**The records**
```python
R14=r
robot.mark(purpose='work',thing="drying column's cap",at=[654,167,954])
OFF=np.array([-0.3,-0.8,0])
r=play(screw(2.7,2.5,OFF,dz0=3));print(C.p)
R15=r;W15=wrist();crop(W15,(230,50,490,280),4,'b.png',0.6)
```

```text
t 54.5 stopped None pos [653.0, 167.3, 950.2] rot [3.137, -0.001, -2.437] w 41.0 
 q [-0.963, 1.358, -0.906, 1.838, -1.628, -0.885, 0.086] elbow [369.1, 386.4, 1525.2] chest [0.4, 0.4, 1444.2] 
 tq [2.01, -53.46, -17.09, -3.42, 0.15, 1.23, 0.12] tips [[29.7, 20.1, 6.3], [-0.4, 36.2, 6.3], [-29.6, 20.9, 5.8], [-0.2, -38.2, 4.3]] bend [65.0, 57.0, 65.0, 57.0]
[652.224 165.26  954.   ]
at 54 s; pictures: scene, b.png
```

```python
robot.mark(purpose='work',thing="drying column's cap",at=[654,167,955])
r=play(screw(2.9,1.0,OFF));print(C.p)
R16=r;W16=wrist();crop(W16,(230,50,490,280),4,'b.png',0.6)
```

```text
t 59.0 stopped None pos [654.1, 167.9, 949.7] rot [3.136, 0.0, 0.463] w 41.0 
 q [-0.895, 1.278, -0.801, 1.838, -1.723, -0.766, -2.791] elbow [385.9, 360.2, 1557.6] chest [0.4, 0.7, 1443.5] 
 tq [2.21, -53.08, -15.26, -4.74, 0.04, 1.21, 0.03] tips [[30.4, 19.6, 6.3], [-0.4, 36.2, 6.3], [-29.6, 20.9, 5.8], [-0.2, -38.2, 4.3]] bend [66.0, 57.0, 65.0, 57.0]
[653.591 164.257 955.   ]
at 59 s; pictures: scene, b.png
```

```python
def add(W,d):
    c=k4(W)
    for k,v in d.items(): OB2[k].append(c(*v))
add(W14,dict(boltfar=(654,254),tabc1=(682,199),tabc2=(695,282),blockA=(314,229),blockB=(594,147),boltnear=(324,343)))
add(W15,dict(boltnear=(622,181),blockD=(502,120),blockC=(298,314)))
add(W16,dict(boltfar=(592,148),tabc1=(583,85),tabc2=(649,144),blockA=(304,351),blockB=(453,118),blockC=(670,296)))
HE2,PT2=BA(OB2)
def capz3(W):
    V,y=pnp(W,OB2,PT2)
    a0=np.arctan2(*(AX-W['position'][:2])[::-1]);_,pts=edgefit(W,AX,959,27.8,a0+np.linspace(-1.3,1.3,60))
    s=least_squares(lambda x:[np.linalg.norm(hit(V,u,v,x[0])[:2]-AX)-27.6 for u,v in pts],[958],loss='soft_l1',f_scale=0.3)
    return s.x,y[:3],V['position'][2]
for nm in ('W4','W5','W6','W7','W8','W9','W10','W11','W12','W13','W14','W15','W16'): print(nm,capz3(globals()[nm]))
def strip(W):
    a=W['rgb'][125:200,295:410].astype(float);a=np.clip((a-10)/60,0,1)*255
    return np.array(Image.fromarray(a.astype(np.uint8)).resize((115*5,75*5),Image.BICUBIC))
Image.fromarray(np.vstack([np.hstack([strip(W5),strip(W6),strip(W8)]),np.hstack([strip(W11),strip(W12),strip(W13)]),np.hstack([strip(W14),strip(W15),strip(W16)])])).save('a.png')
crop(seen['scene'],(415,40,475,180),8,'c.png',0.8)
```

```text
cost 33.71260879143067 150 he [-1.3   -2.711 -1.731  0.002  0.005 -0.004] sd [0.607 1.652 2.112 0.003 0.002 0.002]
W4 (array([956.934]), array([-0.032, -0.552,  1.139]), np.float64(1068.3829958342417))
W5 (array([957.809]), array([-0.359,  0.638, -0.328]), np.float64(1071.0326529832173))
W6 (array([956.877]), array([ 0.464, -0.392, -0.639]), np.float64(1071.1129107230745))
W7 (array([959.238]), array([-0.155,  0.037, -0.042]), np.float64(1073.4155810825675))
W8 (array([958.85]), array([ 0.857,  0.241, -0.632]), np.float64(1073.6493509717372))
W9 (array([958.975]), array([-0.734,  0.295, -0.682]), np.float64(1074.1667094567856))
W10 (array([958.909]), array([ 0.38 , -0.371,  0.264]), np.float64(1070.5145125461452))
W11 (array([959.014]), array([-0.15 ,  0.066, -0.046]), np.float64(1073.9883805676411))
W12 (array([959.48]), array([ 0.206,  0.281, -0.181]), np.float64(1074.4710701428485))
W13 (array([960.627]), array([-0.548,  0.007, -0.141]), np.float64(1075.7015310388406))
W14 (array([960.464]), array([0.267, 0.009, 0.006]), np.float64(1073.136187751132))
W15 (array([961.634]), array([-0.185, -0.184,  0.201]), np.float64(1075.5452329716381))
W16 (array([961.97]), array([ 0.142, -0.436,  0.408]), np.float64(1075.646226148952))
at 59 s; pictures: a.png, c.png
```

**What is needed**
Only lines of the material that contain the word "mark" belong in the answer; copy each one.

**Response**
robot.mark(purpose='work',thing="drying column's cap",at=[654,167,954])
robot.mark(purpose='work',thing="drying column's cap",at=[654,167,955])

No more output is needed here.